危急時の遺言書
田中「黒田さん、少しお時間よろしいですか。」
黒田「はい。」
田中「友人のお見舞い行った時の話なのですが、急に病室で遺言書の作成をするから、証人になってほしいと頼まれました。小学校からの腐れ縁で今も家族ぐるみの付き合いをしている親友です。お互い年も年だし、そろそろ遺言書でも作らなければいけないな、なんて笑って話をしていた矢先に倒れてしまって………。」
黒田「公証人に出張してもらって作成されるのですか。」
田中「今回は、公正証書遺言ではなくて弁護士さんお願いして作成する珍しい方法だと言っていました。何て名前だったかな。」
黒田「う~ん、もしかしたら危急時遺言でしょうかね。」
田中「そうそう、そんな感じの名前だった。」
黒田「確かにあまり利用されていない方法になりますね。今すぐに遺言書を残さなければならない場合などの緊急時に利用される遺言書になります。
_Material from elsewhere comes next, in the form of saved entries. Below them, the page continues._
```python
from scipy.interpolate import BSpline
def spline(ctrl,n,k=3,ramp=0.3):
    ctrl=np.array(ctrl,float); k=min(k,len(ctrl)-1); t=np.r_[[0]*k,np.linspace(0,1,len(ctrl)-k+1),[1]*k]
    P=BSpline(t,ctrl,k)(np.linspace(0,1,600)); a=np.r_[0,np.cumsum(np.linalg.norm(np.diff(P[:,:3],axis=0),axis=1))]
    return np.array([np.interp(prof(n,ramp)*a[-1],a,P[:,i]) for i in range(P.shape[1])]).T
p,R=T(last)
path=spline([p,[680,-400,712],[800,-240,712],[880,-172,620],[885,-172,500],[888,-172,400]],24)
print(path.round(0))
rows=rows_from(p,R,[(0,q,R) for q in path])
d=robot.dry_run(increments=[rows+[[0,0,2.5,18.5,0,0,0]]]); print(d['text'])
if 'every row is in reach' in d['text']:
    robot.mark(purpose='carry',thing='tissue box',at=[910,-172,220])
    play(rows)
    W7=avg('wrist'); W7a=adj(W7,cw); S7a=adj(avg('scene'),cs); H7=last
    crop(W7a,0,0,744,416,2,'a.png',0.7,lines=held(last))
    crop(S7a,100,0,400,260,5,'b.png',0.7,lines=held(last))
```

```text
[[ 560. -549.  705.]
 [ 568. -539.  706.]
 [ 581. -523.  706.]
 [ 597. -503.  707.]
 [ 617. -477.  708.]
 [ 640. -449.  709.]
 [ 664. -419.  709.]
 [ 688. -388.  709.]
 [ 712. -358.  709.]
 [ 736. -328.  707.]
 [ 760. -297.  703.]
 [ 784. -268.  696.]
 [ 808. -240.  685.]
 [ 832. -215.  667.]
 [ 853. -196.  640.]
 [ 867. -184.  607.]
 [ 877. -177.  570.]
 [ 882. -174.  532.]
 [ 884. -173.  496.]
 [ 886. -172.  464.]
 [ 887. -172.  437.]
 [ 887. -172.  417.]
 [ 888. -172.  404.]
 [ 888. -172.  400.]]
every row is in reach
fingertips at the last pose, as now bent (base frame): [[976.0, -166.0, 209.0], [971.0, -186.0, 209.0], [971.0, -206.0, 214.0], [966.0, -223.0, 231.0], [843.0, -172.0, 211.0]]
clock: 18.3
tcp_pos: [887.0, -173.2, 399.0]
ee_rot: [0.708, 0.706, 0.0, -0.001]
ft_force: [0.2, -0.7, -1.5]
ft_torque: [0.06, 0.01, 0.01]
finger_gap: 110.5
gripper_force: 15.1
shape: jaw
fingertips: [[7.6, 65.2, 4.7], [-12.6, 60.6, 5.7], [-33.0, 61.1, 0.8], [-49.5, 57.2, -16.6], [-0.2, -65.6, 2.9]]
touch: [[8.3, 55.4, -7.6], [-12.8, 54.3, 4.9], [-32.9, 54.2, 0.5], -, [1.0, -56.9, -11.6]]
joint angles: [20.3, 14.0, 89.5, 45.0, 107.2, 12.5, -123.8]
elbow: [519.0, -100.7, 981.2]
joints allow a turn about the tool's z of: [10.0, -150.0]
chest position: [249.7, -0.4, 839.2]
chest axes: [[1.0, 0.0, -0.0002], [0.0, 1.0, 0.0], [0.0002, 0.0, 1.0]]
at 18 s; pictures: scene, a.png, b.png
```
」
田中「彼が言うには、もう長くないとの話でした。相続については、家族ともよく話をしていたらしいのですが、余計な争いが起きないように自分の意思を残しておきたいと自分なりに調べて顧問弁護士に相談したようです。」
黒田「弁護士の先生に相談されているのならば安心ですが、危急時遺言は、民法にしたがって適法に作成しなければ無効となります。
(1)疾病その他の事由によって死亡の危急に迫っている
(2)利害関係者以外の3人の証人による立会い及び確認、自署、押印
(3)証人の1人に遺言の趣旨を口授する
(4)口授を受けた証人が筆記し、遺言者及び他の証人に読み聞かせ又は閲覧させる
(5)遺言書作成の日から20日以内に家庭裁判へ提出し、確認及び承認を受ける
また、遺言者の容体が落ち着いて、通常の遺言書が作成できる状態になった場合、回復してから6ヵ月経過すると危急時遺言書は無効となります。」
田中「自筆証書遺言より大変な感じがしますね。」
黒田「そうですね。証人が3名いるとはいえ、密室で他者が作成する遺言書になりますので、とても慎重に取り扱われる遺言書になります。利用を検討される場合には、今回のケースのように弁護士等の専門家にお願いすることをお勧めします。」